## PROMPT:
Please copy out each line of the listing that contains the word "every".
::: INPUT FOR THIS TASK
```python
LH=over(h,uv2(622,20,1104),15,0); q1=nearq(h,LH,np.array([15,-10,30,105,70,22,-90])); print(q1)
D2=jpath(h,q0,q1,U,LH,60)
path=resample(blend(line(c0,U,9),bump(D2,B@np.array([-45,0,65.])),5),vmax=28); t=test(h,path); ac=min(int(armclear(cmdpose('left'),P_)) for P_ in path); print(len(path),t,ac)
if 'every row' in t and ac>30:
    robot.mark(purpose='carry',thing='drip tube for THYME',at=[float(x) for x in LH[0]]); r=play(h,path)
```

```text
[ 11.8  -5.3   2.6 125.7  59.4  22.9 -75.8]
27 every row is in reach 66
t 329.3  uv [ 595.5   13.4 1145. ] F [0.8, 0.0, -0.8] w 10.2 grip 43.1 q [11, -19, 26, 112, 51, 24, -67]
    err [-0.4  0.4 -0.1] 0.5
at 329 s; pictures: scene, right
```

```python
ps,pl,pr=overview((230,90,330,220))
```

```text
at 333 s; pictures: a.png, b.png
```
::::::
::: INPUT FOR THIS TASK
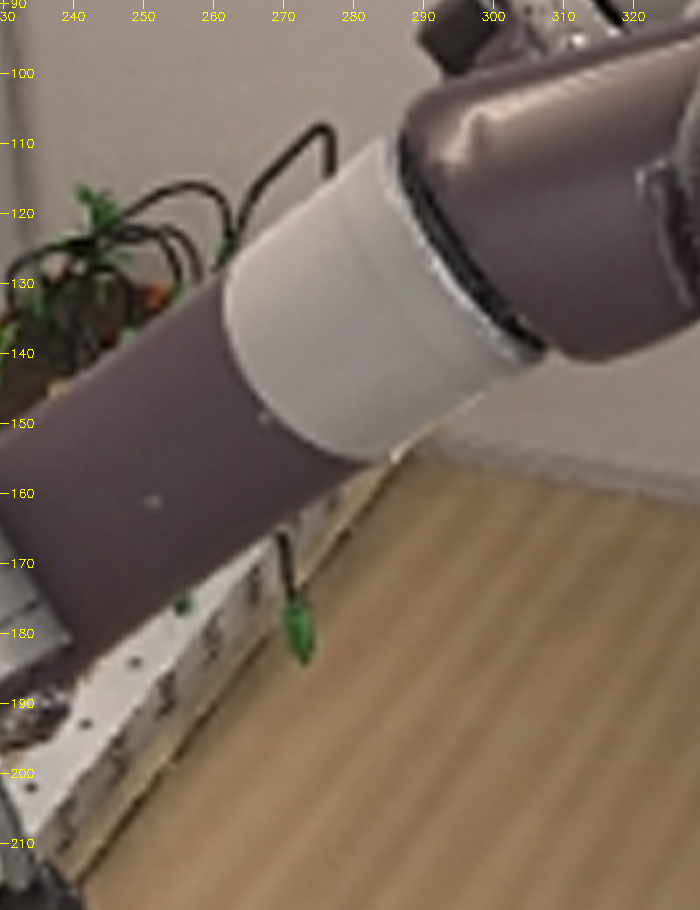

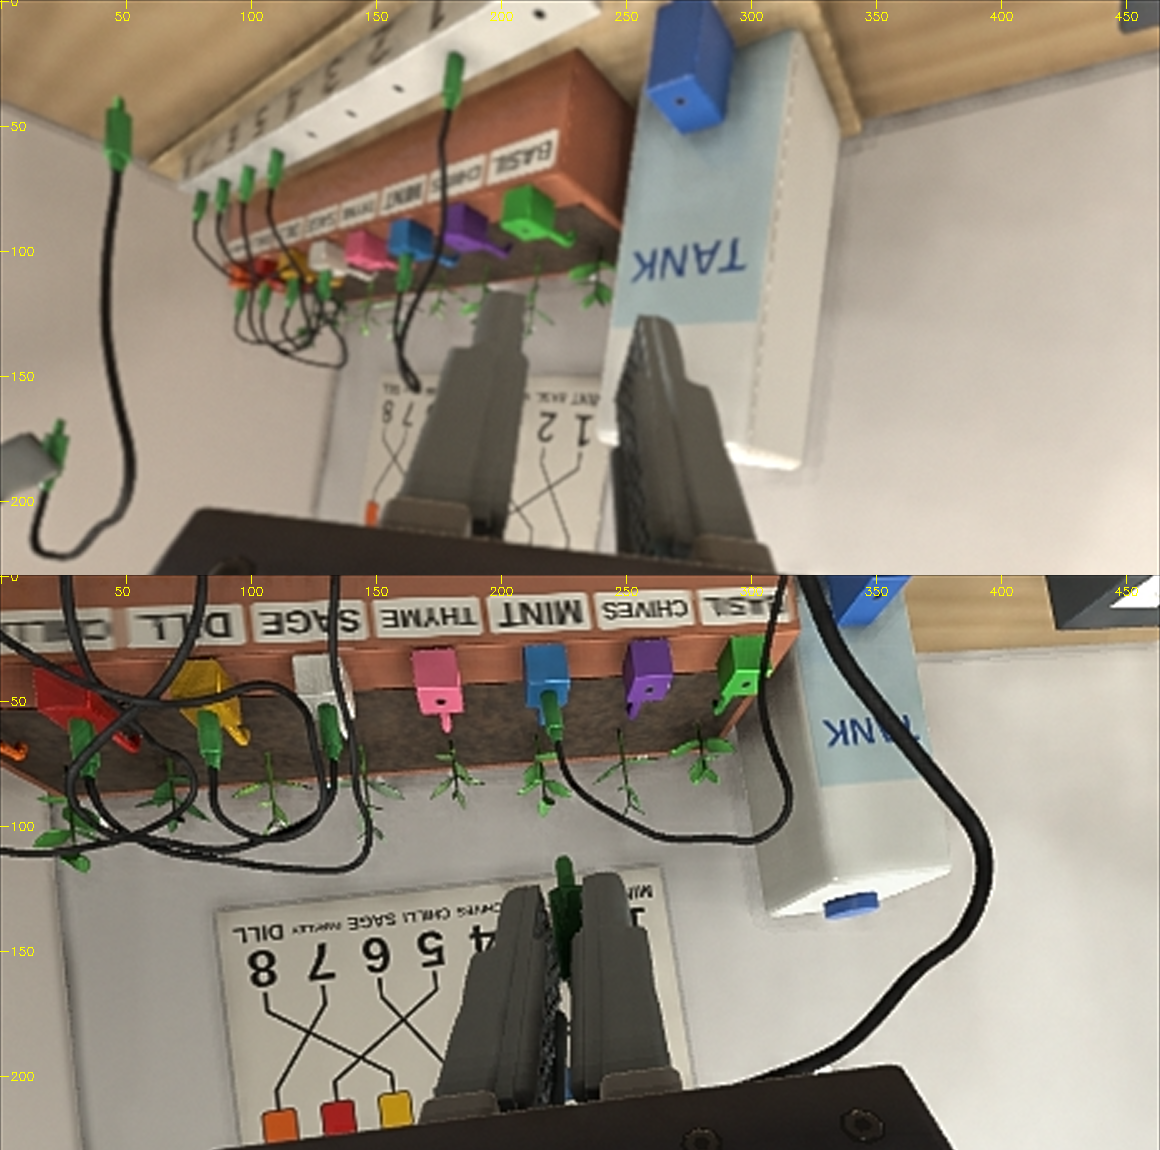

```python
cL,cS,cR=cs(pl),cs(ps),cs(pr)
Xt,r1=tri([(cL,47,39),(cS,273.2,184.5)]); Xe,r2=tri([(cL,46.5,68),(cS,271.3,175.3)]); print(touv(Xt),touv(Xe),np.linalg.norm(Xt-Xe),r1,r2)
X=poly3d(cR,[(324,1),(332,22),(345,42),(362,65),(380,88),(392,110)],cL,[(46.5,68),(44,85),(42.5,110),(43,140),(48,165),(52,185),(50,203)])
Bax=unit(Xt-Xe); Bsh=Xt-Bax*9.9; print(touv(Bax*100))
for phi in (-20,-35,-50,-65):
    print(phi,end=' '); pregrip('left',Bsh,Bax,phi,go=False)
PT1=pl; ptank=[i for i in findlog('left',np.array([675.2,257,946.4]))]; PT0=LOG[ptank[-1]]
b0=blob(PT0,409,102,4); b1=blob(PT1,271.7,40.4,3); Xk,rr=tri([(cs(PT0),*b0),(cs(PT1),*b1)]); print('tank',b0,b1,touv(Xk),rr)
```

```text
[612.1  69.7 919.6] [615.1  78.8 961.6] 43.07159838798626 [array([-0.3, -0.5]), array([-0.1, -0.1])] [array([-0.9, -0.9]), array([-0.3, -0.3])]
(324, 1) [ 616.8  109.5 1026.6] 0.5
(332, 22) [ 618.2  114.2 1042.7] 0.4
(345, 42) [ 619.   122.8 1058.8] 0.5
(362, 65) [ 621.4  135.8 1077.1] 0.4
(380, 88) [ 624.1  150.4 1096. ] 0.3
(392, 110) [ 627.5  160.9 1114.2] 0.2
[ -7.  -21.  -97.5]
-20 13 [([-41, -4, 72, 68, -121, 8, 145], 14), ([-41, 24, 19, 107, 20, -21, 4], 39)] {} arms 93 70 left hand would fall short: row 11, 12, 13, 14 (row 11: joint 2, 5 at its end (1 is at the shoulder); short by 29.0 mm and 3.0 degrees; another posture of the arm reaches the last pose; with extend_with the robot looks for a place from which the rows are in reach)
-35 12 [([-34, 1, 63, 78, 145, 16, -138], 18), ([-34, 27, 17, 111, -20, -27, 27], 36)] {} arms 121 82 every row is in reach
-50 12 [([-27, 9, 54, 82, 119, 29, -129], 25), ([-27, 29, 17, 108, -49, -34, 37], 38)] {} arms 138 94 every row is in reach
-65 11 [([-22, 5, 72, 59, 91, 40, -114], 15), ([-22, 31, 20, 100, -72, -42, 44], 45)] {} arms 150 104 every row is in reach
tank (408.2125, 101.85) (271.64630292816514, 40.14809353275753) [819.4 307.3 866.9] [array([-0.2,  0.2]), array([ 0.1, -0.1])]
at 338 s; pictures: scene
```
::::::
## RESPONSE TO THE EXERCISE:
if 'every row' in t and ac>30:
27 every row is in reach 66
-35 12 [([-34, 1, 63, 78, 145, 16, -138], 18), ([-34, 27, 17, 111, -20, -27, 27], 36)] {} arms 121 82 every row is in reach
-50 12 [([-27, 9, 54, 82, 119, 29, -129], 25), ([-27, 29, 17, 108, -49, -34, 37], 38)] {} arms 138 94 every row is in reach
-65 11 [([-22, 5, 72, 59, 91, 40, -114], 15), ([-22, 31, 20, 100, -72, -42, 44], 45)] {} arms 150 104 every row is in reach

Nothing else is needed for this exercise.